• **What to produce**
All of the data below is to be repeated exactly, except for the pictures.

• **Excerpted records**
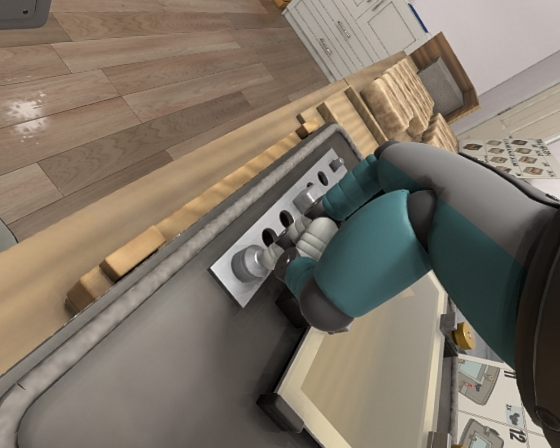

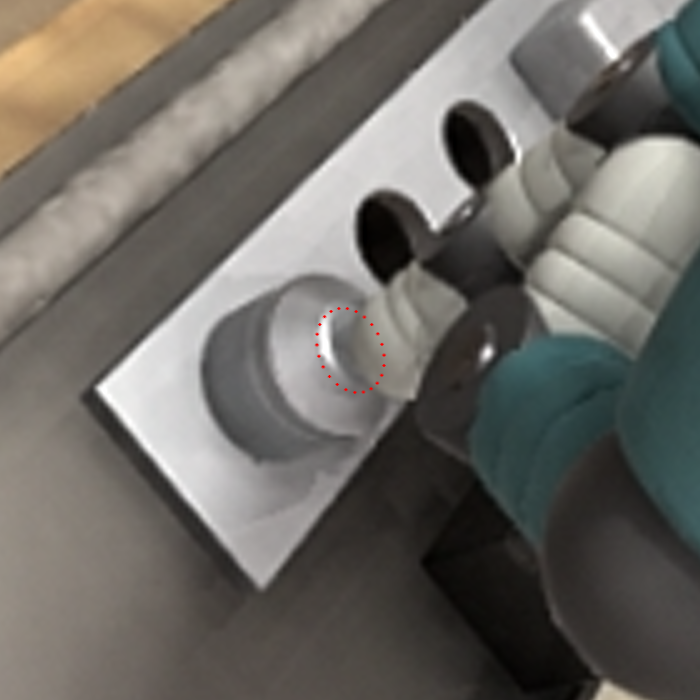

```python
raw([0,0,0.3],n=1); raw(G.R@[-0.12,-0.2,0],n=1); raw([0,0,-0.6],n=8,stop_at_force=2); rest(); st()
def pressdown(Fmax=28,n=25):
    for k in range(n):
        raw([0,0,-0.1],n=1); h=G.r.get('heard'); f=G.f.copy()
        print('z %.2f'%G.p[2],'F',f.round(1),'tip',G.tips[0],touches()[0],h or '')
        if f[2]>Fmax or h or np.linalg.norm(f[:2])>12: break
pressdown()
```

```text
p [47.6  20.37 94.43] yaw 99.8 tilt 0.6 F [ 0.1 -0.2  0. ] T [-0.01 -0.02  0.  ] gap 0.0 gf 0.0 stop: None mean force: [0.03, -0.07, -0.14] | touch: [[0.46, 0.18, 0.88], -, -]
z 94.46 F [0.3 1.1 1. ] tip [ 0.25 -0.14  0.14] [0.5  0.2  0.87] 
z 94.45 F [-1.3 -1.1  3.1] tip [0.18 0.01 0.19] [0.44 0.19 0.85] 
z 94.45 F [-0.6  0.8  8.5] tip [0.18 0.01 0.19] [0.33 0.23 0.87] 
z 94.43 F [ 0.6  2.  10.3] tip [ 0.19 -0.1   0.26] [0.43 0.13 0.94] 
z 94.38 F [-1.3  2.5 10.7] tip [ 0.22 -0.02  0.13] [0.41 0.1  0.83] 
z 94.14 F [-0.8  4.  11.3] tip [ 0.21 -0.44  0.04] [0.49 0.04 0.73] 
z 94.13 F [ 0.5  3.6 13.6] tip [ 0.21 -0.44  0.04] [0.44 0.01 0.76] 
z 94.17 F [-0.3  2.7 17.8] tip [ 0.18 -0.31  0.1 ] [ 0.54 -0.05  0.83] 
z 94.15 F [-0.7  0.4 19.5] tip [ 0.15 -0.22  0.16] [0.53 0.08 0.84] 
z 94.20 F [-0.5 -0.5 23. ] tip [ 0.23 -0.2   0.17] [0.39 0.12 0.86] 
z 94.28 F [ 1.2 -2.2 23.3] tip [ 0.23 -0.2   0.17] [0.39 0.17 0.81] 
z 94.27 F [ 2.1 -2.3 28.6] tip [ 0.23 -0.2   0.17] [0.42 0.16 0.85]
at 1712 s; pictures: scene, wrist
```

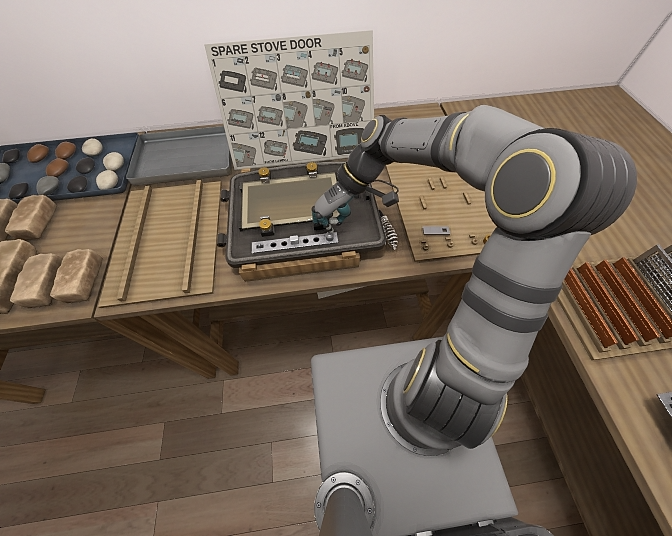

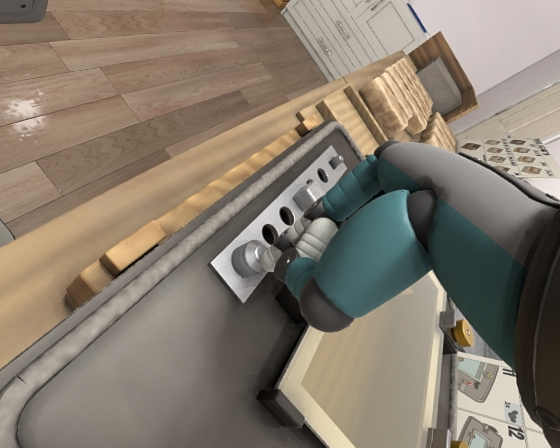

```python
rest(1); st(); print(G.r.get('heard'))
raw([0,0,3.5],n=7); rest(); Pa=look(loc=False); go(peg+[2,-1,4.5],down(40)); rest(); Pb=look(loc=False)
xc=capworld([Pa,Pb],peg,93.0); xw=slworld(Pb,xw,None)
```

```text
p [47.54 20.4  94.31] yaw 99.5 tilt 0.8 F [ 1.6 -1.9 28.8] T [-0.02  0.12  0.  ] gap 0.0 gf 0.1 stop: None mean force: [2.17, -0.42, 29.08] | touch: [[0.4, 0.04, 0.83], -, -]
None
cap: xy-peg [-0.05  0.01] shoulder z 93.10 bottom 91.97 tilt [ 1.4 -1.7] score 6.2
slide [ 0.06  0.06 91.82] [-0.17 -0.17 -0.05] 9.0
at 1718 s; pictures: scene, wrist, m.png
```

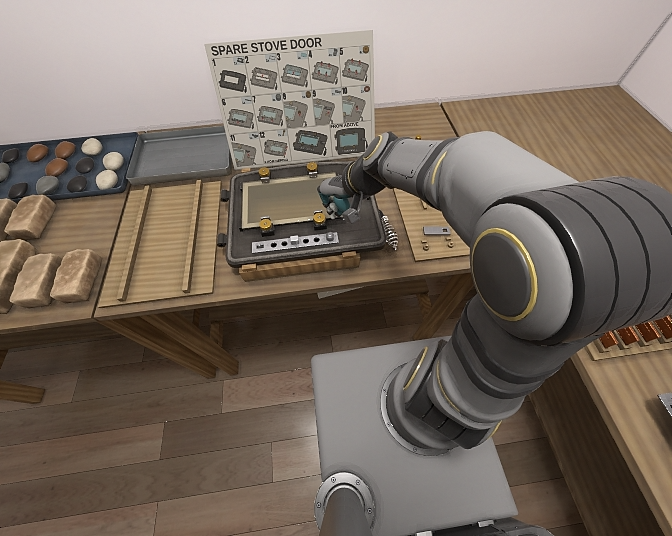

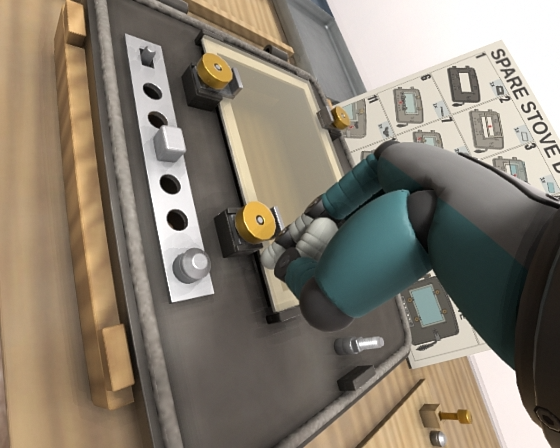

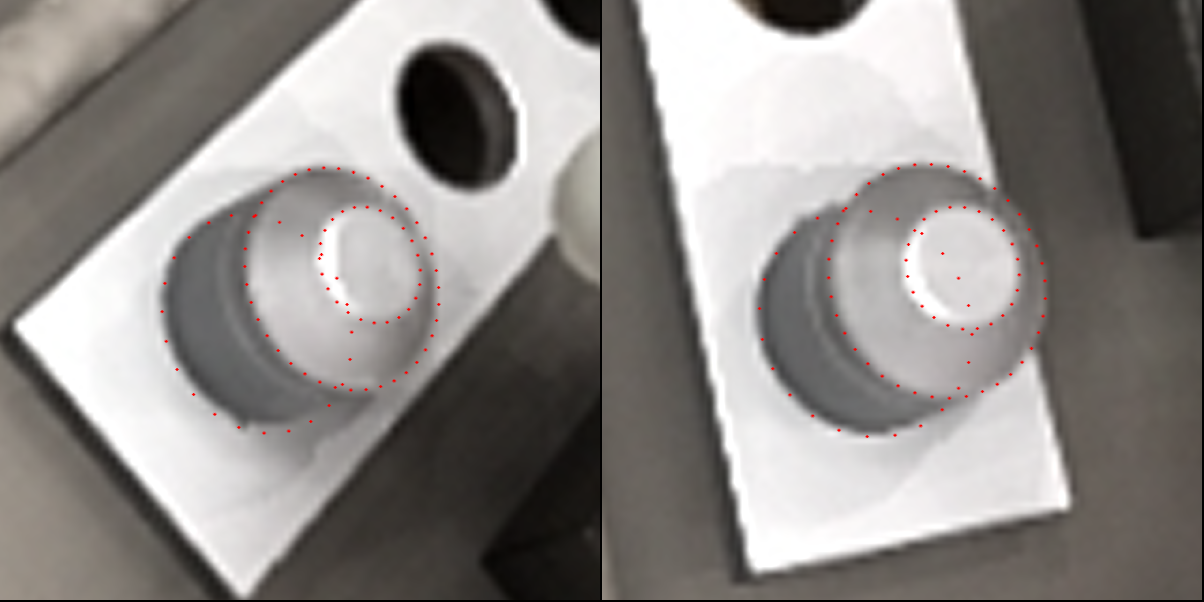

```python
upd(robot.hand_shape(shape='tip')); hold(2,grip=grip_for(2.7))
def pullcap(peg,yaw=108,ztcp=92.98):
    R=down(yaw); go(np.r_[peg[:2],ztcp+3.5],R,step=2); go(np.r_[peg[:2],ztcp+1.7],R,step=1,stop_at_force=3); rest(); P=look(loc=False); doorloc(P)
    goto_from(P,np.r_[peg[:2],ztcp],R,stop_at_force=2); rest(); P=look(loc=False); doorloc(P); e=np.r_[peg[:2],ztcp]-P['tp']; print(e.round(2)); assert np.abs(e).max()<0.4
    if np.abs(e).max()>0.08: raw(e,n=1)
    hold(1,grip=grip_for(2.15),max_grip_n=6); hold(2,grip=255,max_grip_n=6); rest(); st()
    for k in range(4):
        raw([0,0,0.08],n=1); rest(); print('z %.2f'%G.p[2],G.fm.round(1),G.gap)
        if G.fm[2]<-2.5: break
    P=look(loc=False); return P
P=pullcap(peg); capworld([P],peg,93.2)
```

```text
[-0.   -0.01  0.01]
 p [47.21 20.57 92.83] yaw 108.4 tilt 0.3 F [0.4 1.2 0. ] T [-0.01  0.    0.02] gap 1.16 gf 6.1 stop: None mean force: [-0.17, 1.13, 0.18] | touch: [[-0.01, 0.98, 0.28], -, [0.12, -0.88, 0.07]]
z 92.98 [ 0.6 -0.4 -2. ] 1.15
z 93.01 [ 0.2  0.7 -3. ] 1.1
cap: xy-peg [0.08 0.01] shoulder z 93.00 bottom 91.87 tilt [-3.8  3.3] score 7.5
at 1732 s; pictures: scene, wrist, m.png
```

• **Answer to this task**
```python
raw([0,0,0.3],n=1); raw(G.R@[-0.12,-0.2,0],n=1); raw([0,0,-0.6],n=8,stop_at_force=2); rest(); st()
def pressdown(Fmax=28,n=25):
    for k in range(n):
        raw([0,0,-0.1],n=1); h=G.r.get('heard'); f=G.f.copy()
        print('z %.2f'%G.p[2],'F',f.round(1),'tip',G.tips[0],touches()[0],h or '')
        if f[2]>Fmax or h or np.linalg.norm(f[:2])>12: break
pressdown()
```

```text
p [47.6  20.37 94.43] yaw 99.8 tilt 0.6 F [ 0.1 -0.2  0. ] T [-0.01 -0.02  0.  ] gap 0.0 gf 0.0 stop: None mean force: [0.03, -0.07, -0.14] | touch: [[0.46, 0.18, 0.88], -, -]
z 94.46 F [0.3 1.1 1. ] tip [ 0.25 -0.14  0.14] [0.5  0.2  0.87] 
z 94.45 F [-1.3 -1.1  3.1] tip [0.18 0.01 0.19] [0.44 0.19 0.85] 
z 94.45 F [-0.6  0.8  8.5] tip [0.18 0.01 0.19] [0.33 0.23 0.87] 
z 94.43 F [ 0.6  2.  10.3] tip [ 0.19 -0.1   0.26] [0.43 0.13 0.94] 
z 94.38 F [-1.3  2.5 10.7] tip [ 0.22 -0.02  0.13] [0.41 0.1  0.83] 
z 94.14 F [-0.8  4.  11.3] tip [ 0.21 -0.44  0.04] [0.49 0.04 0.73] 
z 94.13 F [ 0.5  3.6 13.6] tip [ 0.21 -0.44  0.04] [0.44 0.01 0.76] 
z 94.17 F [-0.3  2.7 17.8] tip [ 0.18 -0.31  0.1 ] [ 0.54 -0.05  0.83] 
z 94.15 F [-0.7  0.4 19.5] tip [ 0.15 -0.22  0.16] [0.53 0.08 0.84] 
z 94.20 F [-0.5 -0.5 23. ] tip [ 0.23 -0.2   0.17] [0.39 0.12 0.86] 
z 94.28 F [ 1.2 -2.2 23.3] tip [ 0.23 -0.2   0.17] [0.39 0.17 0.81] 
z 94.27 F [ 2.1 -2.3 28.6] tip [ 0.23 -0.2   0.17] [0.42 0.16 0.85]
at 1712 s; pictures: scene, wrist
```



```python
rest(1); st(); print(G.r.get('heard'))
raw([0,0,3.5],n=7); rest(); Pa=look(loc=False); go(peg+[2,-1,4.5],down(40)); rest(); Pb=look(loc=False)
xc=capworld([Pa,Pb],peg,93.0); xw=slworld(Pb,xw,None)
```

```text
p [47.54 20.4  94.31] yaw 99.5 tilt 0.8 F [ 1.6 -1.9 28.8] T [-0.02  0.12  0.  ] gap 0.0 gf 0.1 stop: None mean force: [2.17, -0.42, 29.08] | touch: [[0.4, 0.04, 0.83], -, -]
None
cap: xy-peg [-0.05  0.01] shoulder z 93.10 bottom 91.97 tilt [ 1.4 -1.7] score 6.2
slide [ 0.06  0.06 91.82] [-0.17 -0.17 -0.05] 9.0
at 1718 s; pictures: scene, wrist, m.png
```




```python
upd(robot.hand_shape(shape='tip')); hold(2,grip=grip_for(2.7))
def pullcap(peg,yaw=108,ztcp=92.98):
    R=down(yaw); go(np.r_[peg[:2],ztcp+3.5],R,step=2); go(np.r_[peg[:2],ztcp+1.7],R,step=1,stop_at_force=3); rest(); P=look(loc=False); doorloc(P)
    goto_from(P,np.r_[peg[:2],ztcp],R,stop_at_force=2); rest(); P=look(loc=False); doorloc(P); e=np.r_[peg[:2],ztcp]-P['tp']; print(e.round(2)); assert np.abs(e).max()<0.4
    if np.abs(e).max()>0.08: raw(e,n=1)
    hold(1,grip=grip_for(2.15),max_grip_n=6); hold(2,grip=255,max_grip_n=6); rest(); st()
    for k in range(4):
        raw([0,0,0.08],n=1); rest(); print('z %.2f'%G.p[2],G.fm.round(1),G.gap)
        if G.fm[2]<-2.5: break
    P=look(loc=False); return P
P=pullcap(peg); capworld([P],peg,93.2)
```

```text
[-0.   -0.01  0.01]
 p [47.21 20.57 92.83] yaw 108.4 tilt 0.3 F [0.4 1.2 0. ] T [-0.01  0.    0.02] gap 1.16 gf 6.1 stop: None mean force: [-0.17, 1.13, 0.18] | touch: [[-0.01, 0.98, 0.28], -, [0.12, -0.88, 0.07]]
z 92.98 [ 0.6 -0.4 -2. ] 1.15
z 93.01 [ 0.2  0.7 -3. ] 1.1
cap: xy-peg [0.08 0.01] shoulder z 93.00 bottom 91.87 tilt [-3.8  3.3] score 7.5
at 1732 s; pictures: scene, wrist, m.png
```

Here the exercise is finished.